1# is a 5 instruction register machine language.

Add 1 to Rn Add # to Rn Go forward n Go backward n Cases on Rn
1n# 1n## 1n### 1n#### 1n#####

Registers are processed as queues: first in, first out. All numbers are written in unary. The first two types of instructions add symbols to the right ends of the registers.

Case instructions pop symbols from the left ends. They work as follows:

  • If Rn is empty, we go to the very next instruction.
  • If the first symbol of Rn is 1, delete it and count down two instructions.
  • If the first symbol of Rn is #, delete it and count down three instructions.

Instructions are sequences of 1s and #s, and programs are sequences of instructions. In the interpreter, spaces inside of instructions don't count. You may enter each instruction on a line of its own, and you also may skip lines. Alternatively, a program may look like a long sequence of instructions run together.

When treating # as 0, each program is its own Gödel number.

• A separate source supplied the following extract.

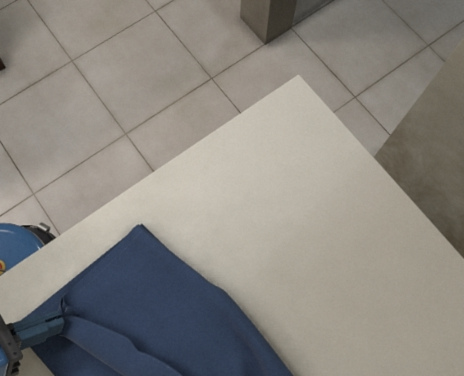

Implementations are offered by the language designer in Java, as well as r5rs and r6rs scheme.

Computational class

1# is Turing-complete, even if only a single register is available. The easiest way to show this is probably via simulation of DownRight; change each cell of the (finite) program into a sequence of commands that push to the register, then shift from the register and go down (i.e. jump to the code that was compiled from the cell below) if a 1 was popped or right if a # was popped.